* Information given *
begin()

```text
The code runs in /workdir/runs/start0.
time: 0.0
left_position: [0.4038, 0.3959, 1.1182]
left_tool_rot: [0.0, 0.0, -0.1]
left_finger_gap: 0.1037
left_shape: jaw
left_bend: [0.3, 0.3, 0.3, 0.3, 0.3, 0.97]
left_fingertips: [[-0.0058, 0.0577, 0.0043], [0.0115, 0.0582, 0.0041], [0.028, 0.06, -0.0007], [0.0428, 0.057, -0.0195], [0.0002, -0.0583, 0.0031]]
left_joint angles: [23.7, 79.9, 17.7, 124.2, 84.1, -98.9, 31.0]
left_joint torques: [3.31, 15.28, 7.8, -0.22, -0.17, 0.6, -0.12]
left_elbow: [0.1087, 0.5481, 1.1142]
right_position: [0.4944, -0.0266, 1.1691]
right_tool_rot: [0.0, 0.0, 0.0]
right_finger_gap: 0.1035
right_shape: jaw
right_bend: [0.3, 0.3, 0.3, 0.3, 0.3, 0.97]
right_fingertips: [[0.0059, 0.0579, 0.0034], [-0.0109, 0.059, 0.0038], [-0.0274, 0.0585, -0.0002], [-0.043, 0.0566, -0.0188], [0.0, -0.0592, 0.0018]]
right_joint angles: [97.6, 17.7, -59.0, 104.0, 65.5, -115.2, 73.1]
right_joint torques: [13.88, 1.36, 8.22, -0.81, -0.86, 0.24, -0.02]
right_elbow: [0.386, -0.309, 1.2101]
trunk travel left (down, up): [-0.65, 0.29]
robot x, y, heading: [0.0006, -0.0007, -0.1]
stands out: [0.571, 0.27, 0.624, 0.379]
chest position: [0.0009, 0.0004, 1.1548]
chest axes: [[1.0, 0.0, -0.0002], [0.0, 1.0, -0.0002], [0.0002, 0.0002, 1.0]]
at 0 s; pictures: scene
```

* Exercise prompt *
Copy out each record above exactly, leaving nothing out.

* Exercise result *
begin()

```text
The code runs in /workdir/runs/start0.
time: 0.0
left_position: [0.4038, 0.3959, 1.1182]
left_tool_rot: [0.0, 0.0, -0.1]
left_finger_gap: 0.1037
left_shape: jaw
left_bend: [0.3, 0.3, 0.3, 0.3, 0.3, 0.97]
left_fingertips: [[-0.0058, 0.0577, 0.0043], [0.0115, 0.0582, 0.0041], [0.028, 0.06, -0.0007], [0.0428, 0.057, -0.0195], [0.0002, -0.0583, 0.0031]]
left_joint angles: [23.7, 79.9, 17.7, 124.2, 84.1, -98.9, 31.0]
left_joint torques: [3.31, 15.28, 7.8, -0.22, -0.17, 0.6, -0.12]
left_elbow: [0.1087, 0.5481, 1.1142]
right_position: [0.4944, -0.0266, 1.1691]
right_tool_rot: [0.0, 0.0, 0.0]
right_finger_gap: 0.1035
right_shape: jaw
right_bend: [0.3, 0.3, 0.3, 0.3, 0.3, 0.97]
right_fingertips: [[0.0059, 0.0579, 0.0034], [-0.0109, 0.059, 0.0038], [-0.0274, 0.0585, -0.0002], [-0.043, 0.0566, -0.0188], [0.0, -0.0592, 0.0018]]
right_joint angles: [97.6, 17.7, -59.0, 104.0, 65.5, -115.2, 73.1]
right_joint torques: [13.88, 1.36, 8.22, -0.81, -0.86, 0.24, -0.02]
right_elbow: [0.386, -0.309, 1.2101]
trunk travel left (down, up): [-0.65, 0.29]
robot x, y, heading: [0.0006, -0.0007, -0.1]
stands out: [0.571, 0.27, 0.624, 0.379]
chest position: [0.0009, 0.0004, 1.1548]
chest axes: [[1.0, 0.0, -0.0002], [0.0, 1.0, -0.0002], [0.0002, 0.0002, 1.0]]
at 0 s; pictures: scene
```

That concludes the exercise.